Em 2009, a American Heart Association redefiniu o AIT usando uma abordagem baseada em tecido (ou seja, resolução dos sintomas mais ausência de infarto em imagens cerebrais) em vez da abordagem baseada no tempo (ou seja, resolução dos sintomas apenas em 24 horas). Agora é amplamente compreendido que o AIT é uma síndrome neurovascular aguda atribuível a um território vascular que se resolve rapidamente, não deixando nenhuma evidência de infarto tecidual na ressonância magnética (MRI) ponderada em difusão.
Um paciente com sintomas resolvidos e RM demonstrando infarto deve ser diagnosticado como tendo AVC isquêmico (não AIT).
Epidemiologia |
A verdadeira incidência de AIT nos Estados Unidos é difícil de determinar devido à sua natureza transitória e à falta de sistemas de vigilância nacionais padronizados. Além disso, a falta de reconhecimento dos sintomas pelo público sugere que muitos AITs não são detectados.
As estimativas do risco de AVC em 90 dias após um AIT variam de 10% a 18% e destacam a importância da avaliação imediata e do início de estratégias de prevenção secundária no departamento de emergência (DE). Como a doença cardiovascular e o acidente vascular cerebral, a incidência de AIT aumenta com a idade.
Avaliação clínica |
O início agudo de sintomas neurológicos focais seguidos de resolução completa sugere um AIT.

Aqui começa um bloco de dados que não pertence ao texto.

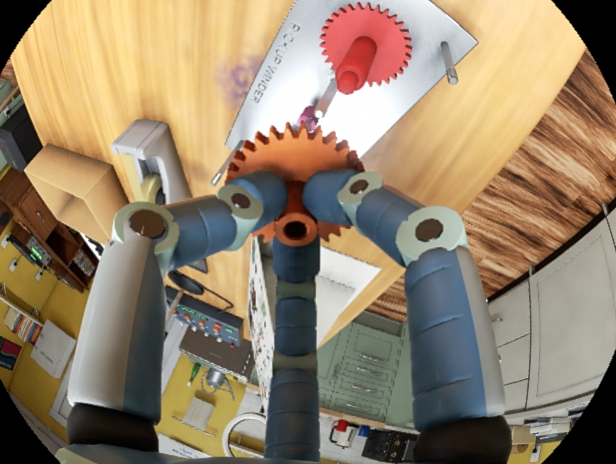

Portanto, os pacientes para os quais este diagnóstico é considerado devem ser submetidos a exame neurológico compatível com seu estado inicial. Detalhes específicos da história e da apresentação podem ajudar a diferenciar o quadro de diagnósticos alternativos.

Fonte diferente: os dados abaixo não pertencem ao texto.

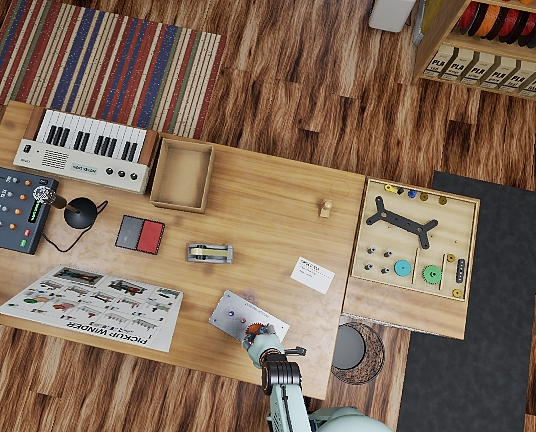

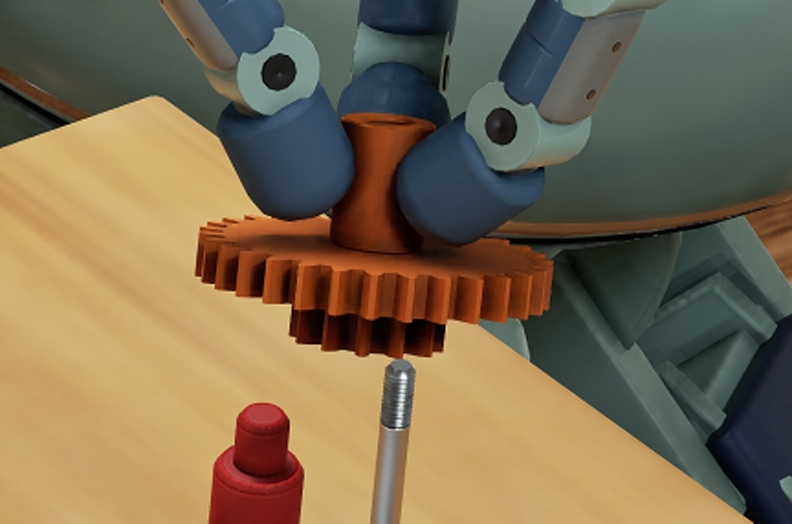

Sintomas inespecíficos ou achados de exames (por exemplo, tontura isolada, confusão/letargia/encefalopatia), sintomas focais com outras características (por exemplo, dor de cabeça, convulsões) ou novos achados radiológicos (por exemplo, lesão em massa) podem sugerir uma alternativa diagnóstica (Tabela 1). Em casos de incerteza diagnóstica, a sabedoria convencional sugere a realização de um estudo neurovascular para suspeita de AIT para reduzir o risco de um evento recorrente, idealmente com consulta neurológica acelerada.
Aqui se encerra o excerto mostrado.